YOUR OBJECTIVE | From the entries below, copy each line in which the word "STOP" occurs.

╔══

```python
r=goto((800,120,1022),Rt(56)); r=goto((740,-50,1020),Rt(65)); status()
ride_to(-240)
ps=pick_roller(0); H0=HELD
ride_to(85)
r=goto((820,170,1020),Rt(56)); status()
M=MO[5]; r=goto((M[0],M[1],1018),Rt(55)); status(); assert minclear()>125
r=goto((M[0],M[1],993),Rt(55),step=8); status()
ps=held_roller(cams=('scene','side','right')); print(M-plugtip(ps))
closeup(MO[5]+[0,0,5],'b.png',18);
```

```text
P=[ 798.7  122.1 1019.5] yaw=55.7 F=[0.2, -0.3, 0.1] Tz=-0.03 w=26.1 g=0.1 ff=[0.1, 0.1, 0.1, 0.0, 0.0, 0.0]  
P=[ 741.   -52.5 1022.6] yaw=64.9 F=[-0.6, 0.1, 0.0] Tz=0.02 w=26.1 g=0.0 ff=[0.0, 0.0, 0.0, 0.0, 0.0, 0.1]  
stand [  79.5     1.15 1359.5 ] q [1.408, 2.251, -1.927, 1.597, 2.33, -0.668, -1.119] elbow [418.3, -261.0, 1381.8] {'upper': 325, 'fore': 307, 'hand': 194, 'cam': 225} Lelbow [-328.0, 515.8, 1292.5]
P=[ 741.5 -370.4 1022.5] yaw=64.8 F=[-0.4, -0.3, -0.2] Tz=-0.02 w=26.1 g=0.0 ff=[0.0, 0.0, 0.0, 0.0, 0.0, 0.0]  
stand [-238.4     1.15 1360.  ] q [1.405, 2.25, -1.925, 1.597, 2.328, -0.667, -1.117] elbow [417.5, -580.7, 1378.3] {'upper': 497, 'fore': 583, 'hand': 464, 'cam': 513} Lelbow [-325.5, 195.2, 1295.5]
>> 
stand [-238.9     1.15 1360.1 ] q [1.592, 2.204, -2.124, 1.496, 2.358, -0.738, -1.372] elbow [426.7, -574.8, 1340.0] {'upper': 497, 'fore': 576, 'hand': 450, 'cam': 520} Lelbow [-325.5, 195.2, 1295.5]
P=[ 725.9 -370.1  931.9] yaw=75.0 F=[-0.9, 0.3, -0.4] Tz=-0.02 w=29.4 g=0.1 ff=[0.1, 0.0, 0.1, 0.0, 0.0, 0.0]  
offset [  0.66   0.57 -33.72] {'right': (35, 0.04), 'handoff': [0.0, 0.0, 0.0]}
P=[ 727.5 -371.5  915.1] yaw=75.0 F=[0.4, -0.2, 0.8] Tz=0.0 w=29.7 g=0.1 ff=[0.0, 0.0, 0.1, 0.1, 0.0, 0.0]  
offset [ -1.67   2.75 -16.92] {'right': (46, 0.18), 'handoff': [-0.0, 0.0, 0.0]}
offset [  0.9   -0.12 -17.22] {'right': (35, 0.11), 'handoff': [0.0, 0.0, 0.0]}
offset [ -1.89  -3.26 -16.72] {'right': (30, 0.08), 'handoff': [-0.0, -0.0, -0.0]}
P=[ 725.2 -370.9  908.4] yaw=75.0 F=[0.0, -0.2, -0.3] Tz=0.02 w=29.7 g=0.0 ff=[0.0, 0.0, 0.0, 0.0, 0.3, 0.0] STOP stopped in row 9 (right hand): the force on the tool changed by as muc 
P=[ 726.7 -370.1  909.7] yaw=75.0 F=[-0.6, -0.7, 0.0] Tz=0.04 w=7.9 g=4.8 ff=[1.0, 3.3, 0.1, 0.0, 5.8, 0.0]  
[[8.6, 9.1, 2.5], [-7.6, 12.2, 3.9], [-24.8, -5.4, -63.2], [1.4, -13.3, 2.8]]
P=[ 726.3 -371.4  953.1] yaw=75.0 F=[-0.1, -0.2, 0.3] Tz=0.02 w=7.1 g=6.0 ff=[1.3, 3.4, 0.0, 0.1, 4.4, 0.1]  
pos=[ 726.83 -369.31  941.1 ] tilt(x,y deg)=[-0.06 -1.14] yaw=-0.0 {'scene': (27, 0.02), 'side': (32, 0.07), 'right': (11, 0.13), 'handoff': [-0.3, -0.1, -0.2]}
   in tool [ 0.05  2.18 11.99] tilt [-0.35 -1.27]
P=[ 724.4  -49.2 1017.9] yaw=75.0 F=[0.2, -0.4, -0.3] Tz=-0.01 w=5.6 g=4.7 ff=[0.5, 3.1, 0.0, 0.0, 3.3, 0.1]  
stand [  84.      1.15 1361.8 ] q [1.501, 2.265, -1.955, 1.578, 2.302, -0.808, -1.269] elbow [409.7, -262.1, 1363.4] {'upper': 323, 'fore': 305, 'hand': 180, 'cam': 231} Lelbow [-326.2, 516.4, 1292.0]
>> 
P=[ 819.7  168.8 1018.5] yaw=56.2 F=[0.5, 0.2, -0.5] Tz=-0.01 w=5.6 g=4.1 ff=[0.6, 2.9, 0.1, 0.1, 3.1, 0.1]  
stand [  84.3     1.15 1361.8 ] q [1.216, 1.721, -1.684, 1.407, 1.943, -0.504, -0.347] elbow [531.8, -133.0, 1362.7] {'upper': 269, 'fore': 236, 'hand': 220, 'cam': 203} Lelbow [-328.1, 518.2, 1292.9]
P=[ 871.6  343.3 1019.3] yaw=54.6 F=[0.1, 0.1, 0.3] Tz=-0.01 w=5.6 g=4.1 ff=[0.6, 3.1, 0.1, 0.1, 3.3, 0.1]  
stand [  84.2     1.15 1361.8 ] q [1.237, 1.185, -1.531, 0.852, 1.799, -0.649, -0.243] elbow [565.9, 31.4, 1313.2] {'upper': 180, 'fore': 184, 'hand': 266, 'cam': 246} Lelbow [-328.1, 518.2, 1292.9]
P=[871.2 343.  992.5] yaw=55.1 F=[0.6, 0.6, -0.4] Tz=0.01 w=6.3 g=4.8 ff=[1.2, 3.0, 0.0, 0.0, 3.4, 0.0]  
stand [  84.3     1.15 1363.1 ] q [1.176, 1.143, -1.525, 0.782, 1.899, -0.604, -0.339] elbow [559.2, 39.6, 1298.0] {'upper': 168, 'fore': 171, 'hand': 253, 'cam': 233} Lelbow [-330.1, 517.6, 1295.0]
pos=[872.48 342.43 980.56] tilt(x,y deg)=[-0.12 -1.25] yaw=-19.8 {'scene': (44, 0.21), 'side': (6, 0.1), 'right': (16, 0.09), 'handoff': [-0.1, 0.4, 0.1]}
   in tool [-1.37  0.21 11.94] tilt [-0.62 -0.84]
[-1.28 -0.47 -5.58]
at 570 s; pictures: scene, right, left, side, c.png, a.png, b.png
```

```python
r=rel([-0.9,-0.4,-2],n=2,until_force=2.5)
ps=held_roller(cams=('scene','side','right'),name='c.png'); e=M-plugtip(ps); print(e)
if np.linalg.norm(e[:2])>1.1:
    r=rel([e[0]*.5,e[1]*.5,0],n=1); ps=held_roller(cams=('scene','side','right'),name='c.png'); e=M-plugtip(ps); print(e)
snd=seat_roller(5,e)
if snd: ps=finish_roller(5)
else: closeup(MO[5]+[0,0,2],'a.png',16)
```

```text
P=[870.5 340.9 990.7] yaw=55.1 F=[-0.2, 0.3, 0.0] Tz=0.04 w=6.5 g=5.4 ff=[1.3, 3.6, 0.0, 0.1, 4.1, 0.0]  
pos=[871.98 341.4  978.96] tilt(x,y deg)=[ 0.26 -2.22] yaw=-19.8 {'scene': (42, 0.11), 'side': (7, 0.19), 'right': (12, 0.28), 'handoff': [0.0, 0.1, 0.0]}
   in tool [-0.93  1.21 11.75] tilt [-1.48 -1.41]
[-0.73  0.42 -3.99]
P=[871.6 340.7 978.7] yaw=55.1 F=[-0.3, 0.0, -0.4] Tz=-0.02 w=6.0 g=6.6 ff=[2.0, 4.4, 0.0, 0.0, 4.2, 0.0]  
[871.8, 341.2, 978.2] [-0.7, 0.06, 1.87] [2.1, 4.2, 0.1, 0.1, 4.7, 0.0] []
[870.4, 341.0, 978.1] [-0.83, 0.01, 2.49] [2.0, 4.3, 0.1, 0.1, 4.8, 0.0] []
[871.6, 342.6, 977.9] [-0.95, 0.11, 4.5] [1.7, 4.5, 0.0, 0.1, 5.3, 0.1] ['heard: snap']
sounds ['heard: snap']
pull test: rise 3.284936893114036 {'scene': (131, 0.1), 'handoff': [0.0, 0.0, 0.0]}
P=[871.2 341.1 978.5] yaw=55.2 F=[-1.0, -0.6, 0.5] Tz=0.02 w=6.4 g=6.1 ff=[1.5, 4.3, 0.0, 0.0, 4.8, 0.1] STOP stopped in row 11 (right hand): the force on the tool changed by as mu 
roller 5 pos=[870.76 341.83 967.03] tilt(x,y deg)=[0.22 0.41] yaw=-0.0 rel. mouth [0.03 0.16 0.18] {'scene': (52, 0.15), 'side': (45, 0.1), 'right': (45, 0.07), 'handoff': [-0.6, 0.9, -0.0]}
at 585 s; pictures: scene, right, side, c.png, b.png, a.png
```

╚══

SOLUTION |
P=[ 725.2 -370.9  908.4] yaw=75.0 F=[0.0, -0.2, -0.3] Tz=0.02 w=29.7 g=0.0 ff=[0.0, 0.0, 0.0, 0.0, 0.3, 0.0] STOP stopped in row 9 (right hand): the force on the tool changed by as muc 
P=[871.2 341.1 978.5] yaw=55.2 F=[-1.0, -0.6, 0.5] Tz=0.02 w=6.4 g=6.1 ff=[1.5, 4.3, 0.0, 0.0, 4.8, 0.1] STOP stopped in row 11 (right hand): the force on the tool changed by as mu 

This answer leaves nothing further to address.